Introdução: As asparaginases são amplamente distribuídas na natureza, de bactérias a mamíferos, e desempenham uma função central no metabolismo e utilização de aminoácidos. Através desta enzima a asparagina é hidrolisada em aspartato, que então é transaminado em oxaloacetato, um intermediário no ciclo de Krebs. Por isso, as asparaginases são importantes para manter o equilíbrio de nitrogênio e os níveis de aminoácidos dentro células, níveis estes que são indispensáveis para o crescimento do organismo.
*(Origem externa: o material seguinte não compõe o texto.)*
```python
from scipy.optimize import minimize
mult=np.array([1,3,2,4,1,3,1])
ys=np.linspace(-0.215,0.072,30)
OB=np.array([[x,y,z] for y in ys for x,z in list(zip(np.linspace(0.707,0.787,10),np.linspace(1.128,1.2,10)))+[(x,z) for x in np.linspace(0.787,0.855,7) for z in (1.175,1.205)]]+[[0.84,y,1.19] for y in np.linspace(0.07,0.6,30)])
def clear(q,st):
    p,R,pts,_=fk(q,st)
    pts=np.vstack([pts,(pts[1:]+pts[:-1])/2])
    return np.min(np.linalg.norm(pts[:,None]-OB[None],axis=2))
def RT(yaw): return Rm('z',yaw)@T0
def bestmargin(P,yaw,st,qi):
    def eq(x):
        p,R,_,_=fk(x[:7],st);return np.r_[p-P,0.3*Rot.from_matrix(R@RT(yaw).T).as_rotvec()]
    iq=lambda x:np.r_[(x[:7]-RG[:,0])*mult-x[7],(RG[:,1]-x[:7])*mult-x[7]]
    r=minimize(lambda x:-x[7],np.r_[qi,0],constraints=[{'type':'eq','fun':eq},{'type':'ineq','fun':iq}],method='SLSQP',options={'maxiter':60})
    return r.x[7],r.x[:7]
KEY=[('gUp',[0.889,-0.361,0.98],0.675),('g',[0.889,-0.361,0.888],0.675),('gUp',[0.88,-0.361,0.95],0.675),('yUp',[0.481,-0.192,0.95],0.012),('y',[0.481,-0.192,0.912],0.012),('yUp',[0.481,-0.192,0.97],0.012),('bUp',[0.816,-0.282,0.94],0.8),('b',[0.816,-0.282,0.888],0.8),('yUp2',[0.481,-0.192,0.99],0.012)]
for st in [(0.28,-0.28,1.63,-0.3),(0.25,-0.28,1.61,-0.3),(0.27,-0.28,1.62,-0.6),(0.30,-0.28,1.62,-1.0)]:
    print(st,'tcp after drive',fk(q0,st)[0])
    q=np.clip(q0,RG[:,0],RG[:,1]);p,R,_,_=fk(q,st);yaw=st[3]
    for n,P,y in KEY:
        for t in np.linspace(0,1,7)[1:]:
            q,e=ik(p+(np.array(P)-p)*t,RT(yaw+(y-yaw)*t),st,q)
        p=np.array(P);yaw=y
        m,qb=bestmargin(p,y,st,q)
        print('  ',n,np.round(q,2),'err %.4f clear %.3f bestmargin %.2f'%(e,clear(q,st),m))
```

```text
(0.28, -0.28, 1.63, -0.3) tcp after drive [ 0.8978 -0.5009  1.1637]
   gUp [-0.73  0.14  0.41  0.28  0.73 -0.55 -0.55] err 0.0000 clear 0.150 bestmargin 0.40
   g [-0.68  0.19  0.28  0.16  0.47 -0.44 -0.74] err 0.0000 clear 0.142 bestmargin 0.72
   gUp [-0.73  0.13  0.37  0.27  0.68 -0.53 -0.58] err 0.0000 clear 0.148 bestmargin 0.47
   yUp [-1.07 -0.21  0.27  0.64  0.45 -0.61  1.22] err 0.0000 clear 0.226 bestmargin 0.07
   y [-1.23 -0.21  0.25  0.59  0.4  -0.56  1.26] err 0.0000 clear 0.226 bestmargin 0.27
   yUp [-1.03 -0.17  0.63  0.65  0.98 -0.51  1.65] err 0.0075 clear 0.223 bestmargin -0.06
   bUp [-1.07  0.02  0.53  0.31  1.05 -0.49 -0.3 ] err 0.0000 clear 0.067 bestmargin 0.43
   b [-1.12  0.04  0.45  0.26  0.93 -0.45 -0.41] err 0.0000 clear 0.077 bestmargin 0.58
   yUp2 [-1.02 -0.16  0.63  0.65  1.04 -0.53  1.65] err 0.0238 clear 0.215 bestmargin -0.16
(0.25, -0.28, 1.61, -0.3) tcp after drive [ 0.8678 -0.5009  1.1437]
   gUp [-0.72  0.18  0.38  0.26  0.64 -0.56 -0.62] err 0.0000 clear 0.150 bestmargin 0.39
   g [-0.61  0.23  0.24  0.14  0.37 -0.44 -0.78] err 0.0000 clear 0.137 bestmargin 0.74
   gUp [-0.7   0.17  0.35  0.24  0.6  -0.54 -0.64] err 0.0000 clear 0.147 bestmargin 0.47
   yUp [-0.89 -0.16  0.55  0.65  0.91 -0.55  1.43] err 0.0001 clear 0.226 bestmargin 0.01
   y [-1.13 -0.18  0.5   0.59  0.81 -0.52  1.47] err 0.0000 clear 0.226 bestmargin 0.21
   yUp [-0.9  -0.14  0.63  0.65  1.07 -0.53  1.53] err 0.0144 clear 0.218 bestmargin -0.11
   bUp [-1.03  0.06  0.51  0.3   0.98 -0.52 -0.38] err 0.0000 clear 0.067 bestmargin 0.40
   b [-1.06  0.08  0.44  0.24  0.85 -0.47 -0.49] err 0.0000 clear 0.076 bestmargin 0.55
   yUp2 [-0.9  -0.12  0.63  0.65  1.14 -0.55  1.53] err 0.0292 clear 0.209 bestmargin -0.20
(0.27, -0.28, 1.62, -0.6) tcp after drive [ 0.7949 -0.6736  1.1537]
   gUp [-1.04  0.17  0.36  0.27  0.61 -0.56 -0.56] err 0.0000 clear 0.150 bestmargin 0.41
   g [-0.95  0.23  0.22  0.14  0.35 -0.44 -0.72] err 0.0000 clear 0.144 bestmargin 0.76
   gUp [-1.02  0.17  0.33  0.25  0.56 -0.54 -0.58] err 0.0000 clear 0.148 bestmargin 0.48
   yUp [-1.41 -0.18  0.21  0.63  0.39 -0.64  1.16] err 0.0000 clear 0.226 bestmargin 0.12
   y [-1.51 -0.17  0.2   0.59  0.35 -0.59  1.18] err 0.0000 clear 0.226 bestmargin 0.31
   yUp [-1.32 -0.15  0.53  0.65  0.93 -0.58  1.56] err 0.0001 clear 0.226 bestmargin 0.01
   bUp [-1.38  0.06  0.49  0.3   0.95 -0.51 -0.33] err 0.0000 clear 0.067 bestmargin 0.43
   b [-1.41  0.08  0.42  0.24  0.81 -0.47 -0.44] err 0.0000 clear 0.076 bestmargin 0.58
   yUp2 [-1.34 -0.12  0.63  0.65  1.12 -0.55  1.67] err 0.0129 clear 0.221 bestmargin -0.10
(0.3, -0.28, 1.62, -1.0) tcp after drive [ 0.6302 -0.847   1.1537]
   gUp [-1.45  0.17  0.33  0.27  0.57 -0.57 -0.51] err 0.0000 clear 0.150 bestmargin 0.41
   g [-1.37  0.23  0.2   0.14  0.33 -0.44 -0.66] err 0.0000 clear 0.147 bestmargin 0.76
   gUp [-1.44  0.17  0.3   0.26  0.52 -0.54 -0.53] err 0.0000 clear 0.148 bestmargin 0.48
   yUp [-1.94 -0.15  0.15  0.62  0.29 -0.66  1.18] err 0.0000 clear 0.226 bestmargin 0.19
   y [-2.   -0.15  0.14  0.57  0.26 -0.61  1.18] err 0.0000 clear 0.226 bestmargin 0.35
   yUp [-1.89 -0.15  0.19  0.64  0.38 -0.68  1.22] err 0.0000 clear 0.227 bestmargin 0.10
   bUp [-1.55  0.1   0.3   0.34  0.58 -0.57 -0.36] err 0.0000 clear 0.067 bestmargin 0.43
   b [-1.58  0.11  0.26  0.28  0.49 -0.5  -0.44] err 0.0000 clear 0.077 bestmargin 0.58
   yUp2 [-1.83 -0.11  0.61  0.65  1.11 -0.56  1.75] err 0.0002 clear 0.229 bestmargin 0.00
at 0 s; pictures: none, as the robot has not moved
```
Objetivo: Realizar análise computacional do sítio ativo de asparaginase tipo I de Erwinia rhapontici. Material e métodos: Foi realizada uma busca a partir da sequência FASTA (genebank id ID: AGB58265.1) da L asparaginase tipo I de Erwinia rhapontici no Protein Data Bank - PDB, para aquisição de um molde proteíco. Posteriormente foi realizado o alinhamento entre as sequências alvo e molde. Foram construídos cinco modelos proteicos no progama modeller 9v8, sendo estes submetidos à validação através do gráfico de Ramachandran, QMEAN, Prosa e ProQ. Resultados: Foi escolhido o PDB 2P2N para ser utilizado como referência para gerar os candidatos a fármaco, sendo construído diversos modelos, validados e escolhido aquele com melhores resultados. O modelo proposto possui 337 aminoácidos, sendo sua estrutura secundária caracterizada por 11 ẞ-folhas, 10 α-hélices e 21 loops, todos equivalentes às estruturas do modelo de referência (2P2N). O sítio ativo é composto de díade de treonina nas posições 14 e 91 no modelo de referência em posições equivalentes no modelo construído. Conclusão: A partir dos estudos computacionais realizados, mostrou-se que a asparaginase tipo I de Erwinia rhapontici se mantém estruturalmente conservada, sugerindo a garantia da sua função no mecanismo catalítico da asparagina, onde participa regulando níveis intracelulares de nitrogênio e aminoácidos celulares. Estudos adicionais de acoplamento e dinâmica molecular devem ser realizados para observar se ocorrem interações no complexo enzima-substrato.